Grenoble : croyant à une gastro, l’adolescent avait absorbé massivement des médicament.

Lundi la Cour d’Appel de Grenoble a fini par condamner une infirmière pour homicide involontaire à l’issue d’une série interminable de procès.

En 2013, un adolescent de 15 ans, avait massivement absorbé des médicaments et Karine l’infirmière avait tardé à contacter les secours estimant que l’enfant était simplement atteint d’une gastro-entérite.

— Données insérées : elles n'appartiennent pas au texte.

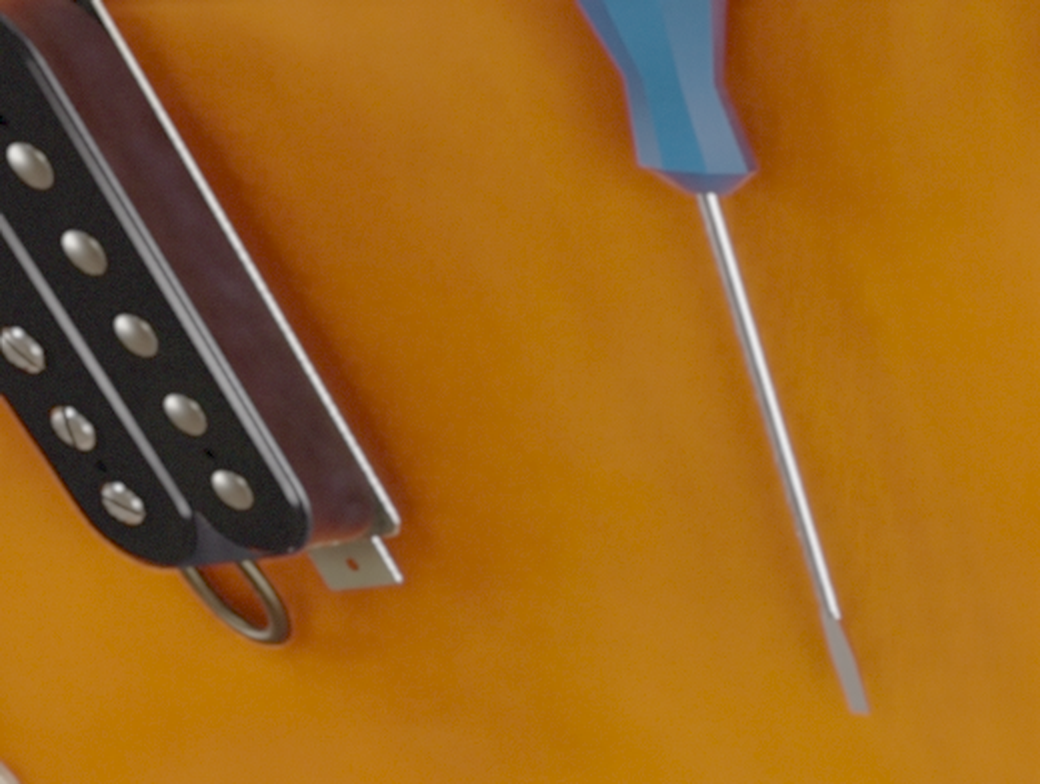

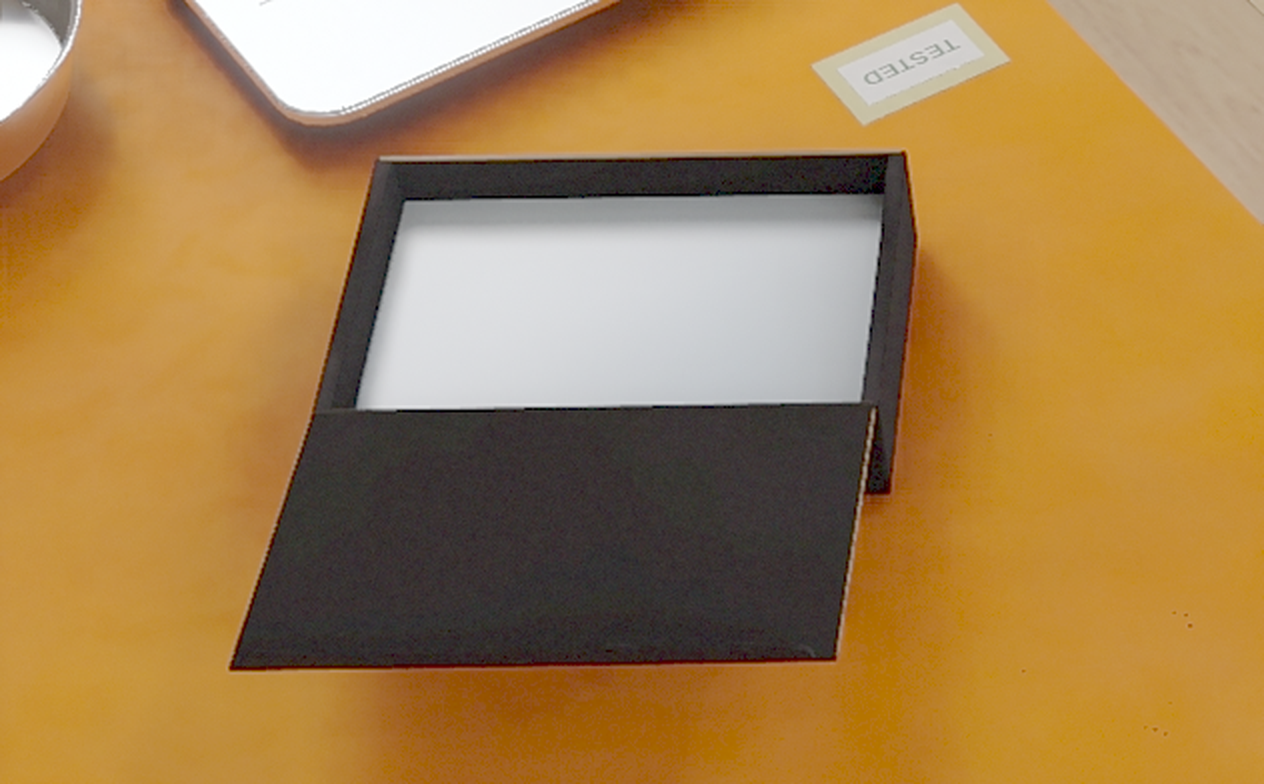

Le 28 novembre 2013, Julien, 15 ans, avalait des médicaments -trois boîtes de Colchimax, un remède contre la goutte- pour mettre fin à ses jours. Après plusieurs heures d’agonie, des diarrhées, des vomissements, il était décédé chez son père, Laurent (ses parents sont divorcés) à Saint-Quentin-Fallavier, sous les yeux de sa belle-mère, Karine, infirmière de profession, qui n’avait appelé les secours que 24 heures après. Mais c’était trop tard. Elle avait pourtant découvert des boîtes de médicaments vides, mais Julien lui avait juré qu’il n’avait rien pris.

Elle devait être poursuivie pour non-assistance à personne en danger et à finit par être condamnée à 1 an de prison avec sursis faisant suite aux réquisitions conformes de l’avocat général. L’avocat de l’infirmière s’est dit déçu par la décision et compte bien se pourvoir en Cassation sur le principe non conforme pour lui de la qualification des faits.

Cette série de procédures s’est cumulé avec deux instances principales suivies de deux procès en appel, par lequel l’infirmière en première instance avait été relaxé. Pour la mère de l’enfant c’est un soulagement de voir l’infirmière condamnée, d’autant qu’il s’agissait de la belle-mère de l’enfant.